Kullab's narrative masterfully maps both the collapse and destruction of Syria, and the real-life tragedies faced by its citizens still today. The family's escape from their homeland makes for a harrowing tale, but with their safe arrival in the West it serves as a hopeful endnote to this ongoing worldwide crisis.

Teen Reads
Orphan Monster
Matt Killeen

After her mother is shot at a checkpoint, fifteen-year-old Sarah finds herself on the run from the Nazis in Third Reich-ruled Germany.  While trying to escape, Sarah meets a mysterious man with an ambiguous accent, a suspiciously bare apartment and a lockbox full of weapons.  He’s part of the secret resistance against the Reich and he needs her help.

Sarah is to hid in plain sight at a boarding school for the daughters of top Nazi brass, posing as one of them.

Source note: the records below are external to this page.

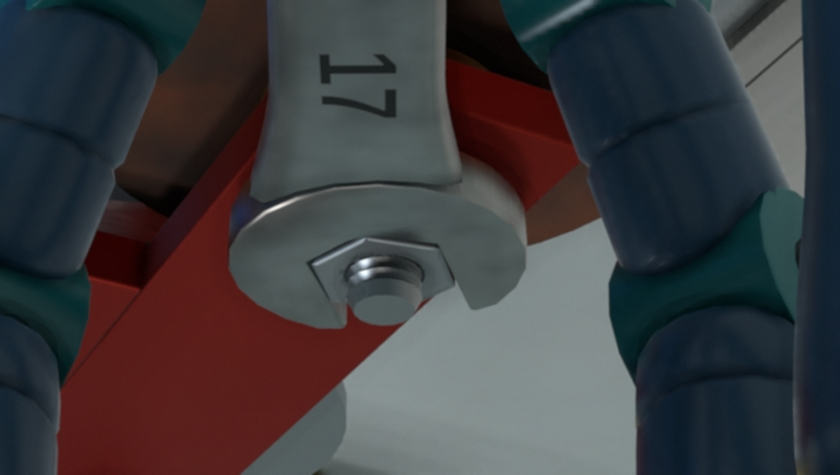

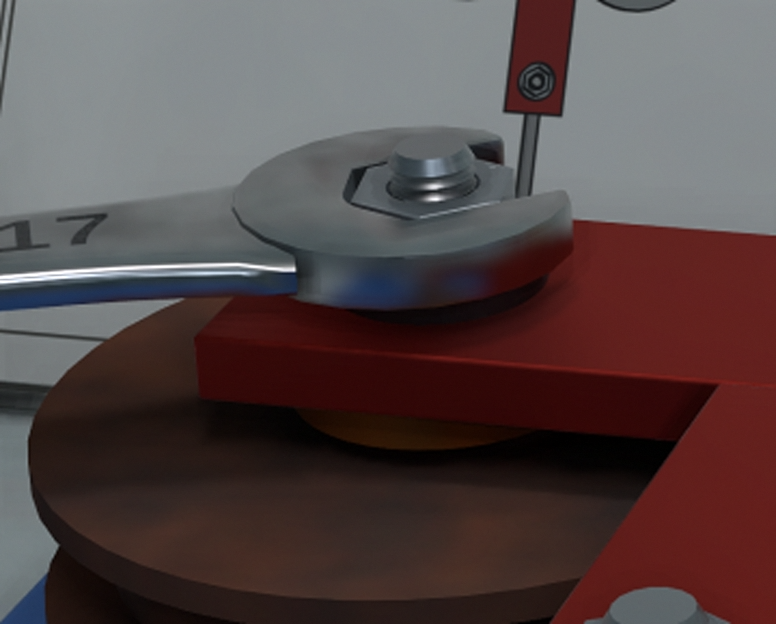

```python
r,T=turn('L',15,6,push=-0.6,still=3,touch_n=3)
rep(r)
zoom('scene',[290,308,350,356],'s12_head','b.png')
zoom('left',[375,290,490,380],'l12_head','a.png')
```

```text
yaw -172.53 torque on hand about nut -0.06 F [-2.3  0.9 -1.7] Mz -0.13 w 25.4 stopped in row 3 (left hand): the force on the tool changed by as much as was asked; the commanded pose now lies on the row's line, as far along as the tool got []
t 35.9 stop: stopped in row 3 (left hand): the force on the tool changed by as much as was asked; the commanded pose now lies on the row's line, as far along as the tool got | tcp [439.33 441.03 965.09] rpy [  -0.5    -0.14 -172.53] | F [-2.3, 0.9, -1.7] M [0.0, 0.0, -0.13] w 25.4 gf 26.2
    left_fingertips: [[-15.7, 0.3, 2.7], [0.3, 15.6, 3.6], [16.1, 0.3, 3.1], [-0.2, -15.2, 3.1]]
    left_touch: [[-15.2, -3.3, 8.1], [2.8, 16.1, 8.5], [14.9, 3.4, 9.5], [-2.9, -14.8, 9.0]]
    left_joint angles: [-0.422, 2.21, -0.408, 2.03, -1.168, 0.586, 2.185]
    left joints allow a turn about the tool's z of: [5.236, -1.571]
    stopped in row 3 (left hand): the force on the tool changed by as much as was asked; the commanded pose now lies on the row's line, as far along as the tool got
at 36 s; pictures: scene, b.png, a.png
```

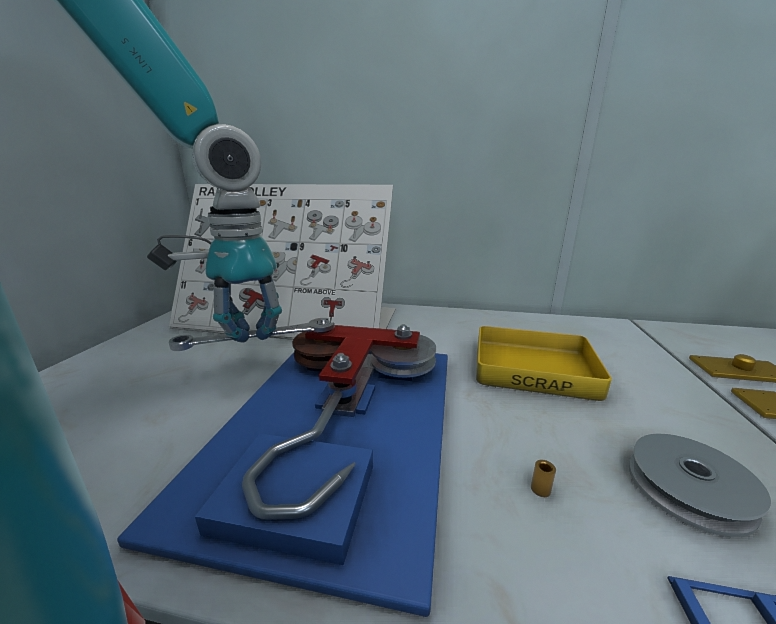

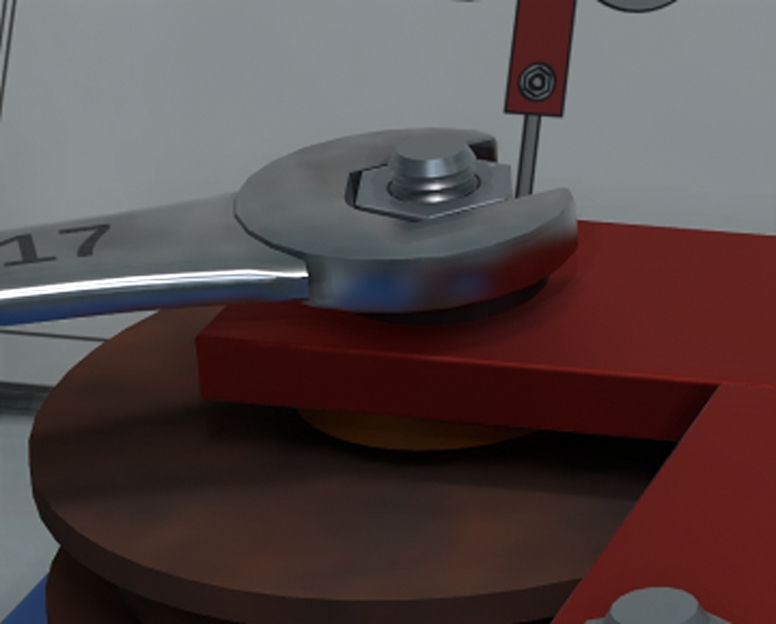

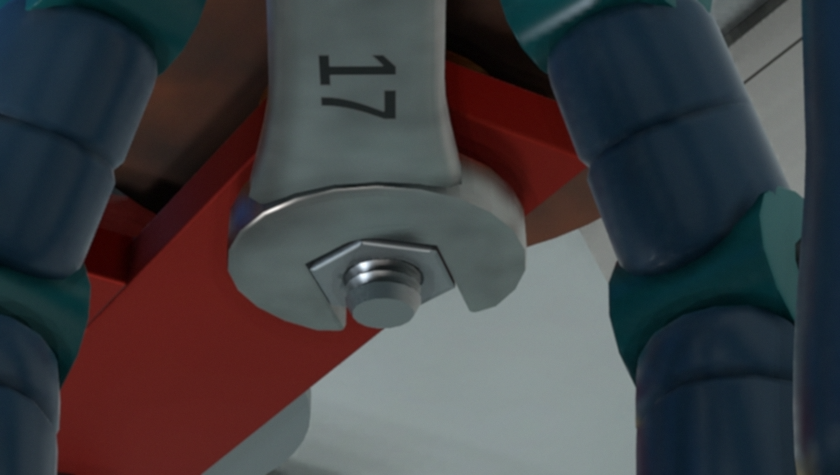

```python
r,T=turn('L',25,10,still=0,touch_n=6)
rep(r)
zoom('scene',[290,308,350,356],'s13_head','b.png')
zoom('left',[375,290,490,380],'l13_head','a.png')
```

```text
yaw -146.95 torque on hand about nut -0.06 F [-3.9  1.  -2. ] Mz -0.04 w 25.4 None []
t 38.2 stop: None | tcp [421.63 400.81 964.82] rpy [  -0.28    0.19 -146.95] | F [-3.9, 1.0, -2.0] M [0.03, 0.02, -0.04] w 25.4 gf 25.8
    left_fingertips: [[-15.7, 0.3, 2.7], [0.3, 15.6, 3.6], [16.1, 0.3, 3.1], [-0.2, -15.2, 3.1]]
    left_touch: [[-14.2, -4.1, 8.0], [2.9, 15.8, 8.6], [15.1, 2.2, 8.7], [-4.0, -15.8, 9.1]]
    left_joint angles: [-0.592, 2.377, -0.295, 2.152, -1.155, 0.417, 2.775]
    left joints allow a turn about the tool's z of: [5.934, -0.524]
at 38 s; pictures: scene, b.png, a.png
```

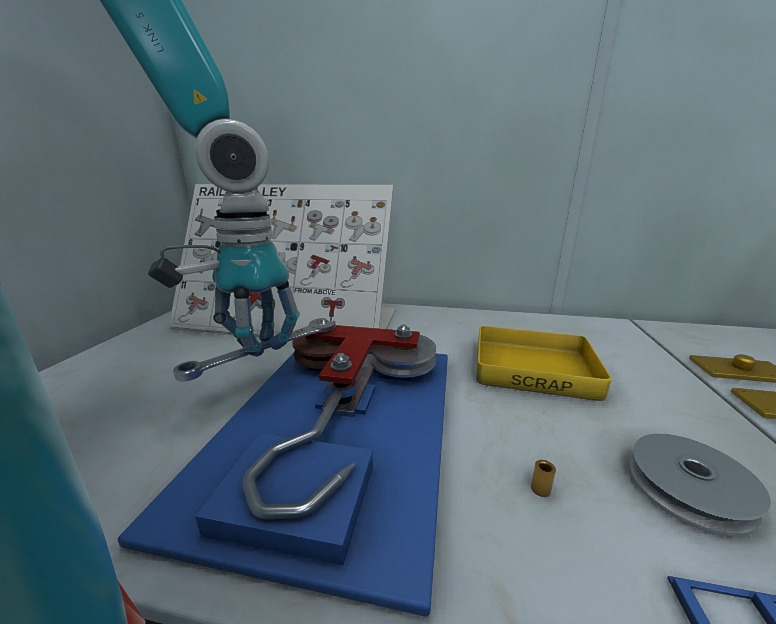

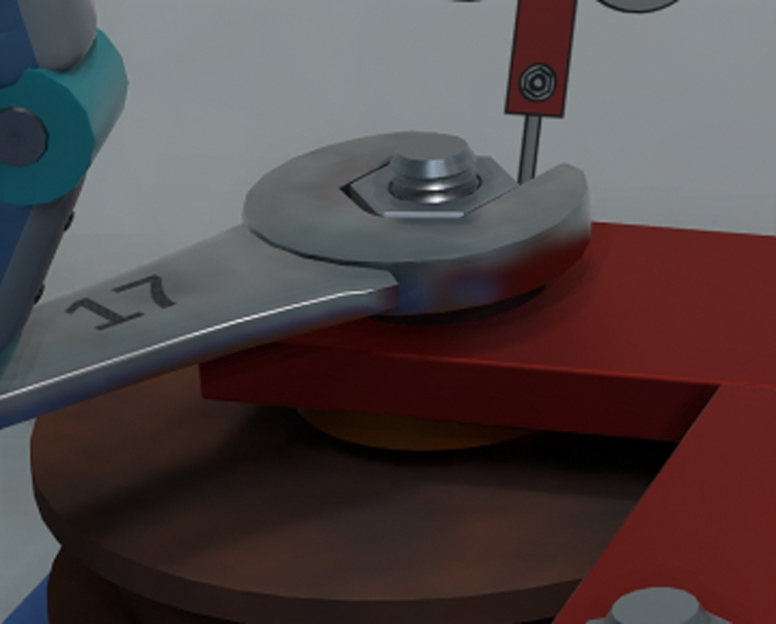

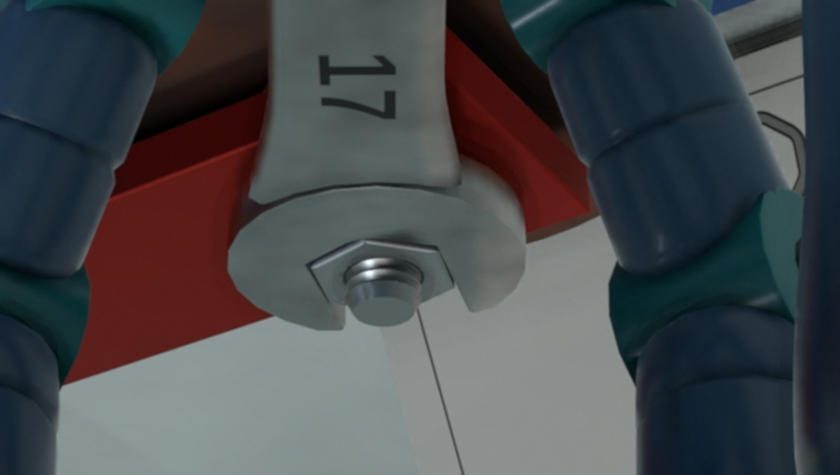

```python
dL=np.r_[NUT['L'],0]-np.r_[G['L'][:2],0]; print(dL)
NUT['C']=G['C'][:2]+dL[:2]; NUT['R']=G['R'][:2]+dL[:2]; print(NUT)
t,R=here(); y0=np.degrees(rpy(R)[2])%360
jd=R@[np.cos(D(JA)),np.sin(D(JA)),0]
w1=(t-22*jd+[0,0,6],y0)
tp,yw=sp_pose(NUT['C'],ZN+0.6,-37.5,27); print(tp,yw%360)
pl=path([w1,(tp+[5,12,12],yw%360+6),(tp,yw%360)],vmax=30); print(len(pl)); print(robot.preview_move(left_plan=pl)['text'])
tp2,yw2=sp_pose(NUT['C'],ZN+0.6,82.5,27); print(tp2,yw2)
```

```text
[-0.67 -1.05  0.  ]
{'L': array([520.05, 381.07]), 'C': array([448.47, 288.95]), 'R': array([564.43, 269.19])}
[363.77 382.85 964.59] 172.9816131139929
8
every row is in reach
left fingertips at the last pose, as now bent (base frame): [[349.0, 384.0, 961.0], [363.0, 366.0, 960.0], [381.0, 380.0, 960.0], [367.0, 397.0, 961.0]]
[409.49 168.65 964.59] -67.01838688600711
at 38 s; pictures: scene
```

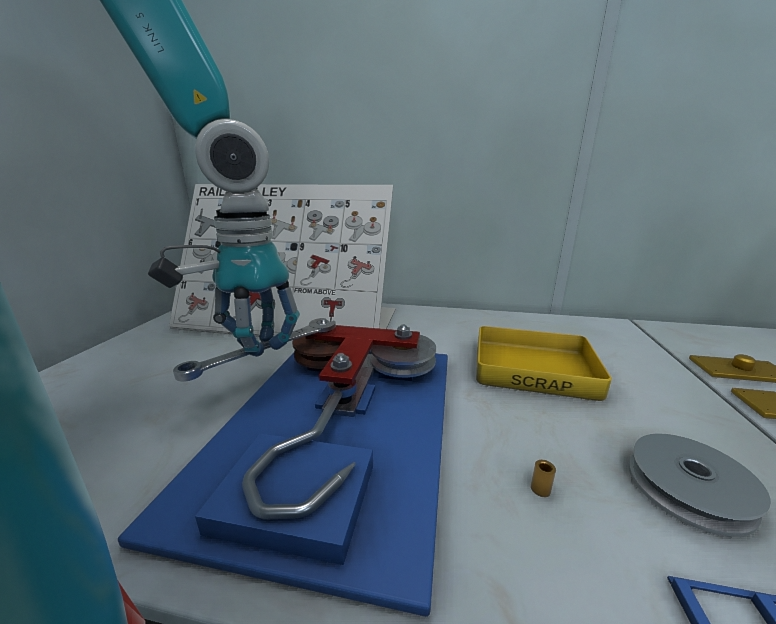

Sarah may look like the rest of the girls, innocent, blonde-haired and young, but she refuses to become one of the monsters she’s surrounded by.  She’s a brilliant con artist, convincing them she’s one of them, even as she lives in terror of being found out.  And she’s determined to get her revenge on them all.

Special Collections –  audio book
Paris Orphan
Natasha Lester

New York City/Paris, 1942: When American model Jessica May arrives in Europe to cover the war as a photojournalist for Vogue, most of the soldiers are determined to make her life as difficult as possible. But three friendships change that. Journalist Martha Gellhorn encourages Jess to bend the rules. Captain Dan Hallworth keeps her safe in dangerous places so she can capture the stories that truly matter. And most important of all, the love of a little orphan named Victorine gives Jess strength to do the impossible. But her success will come at a price...

Recommended by BWG Readers
Berlin
Jason Lutes

This is a Graphic Novel that crosses the lines into literary fiction.  It is a wonderful representation of telling a moving and historically accurate story in a visual and meaningful way.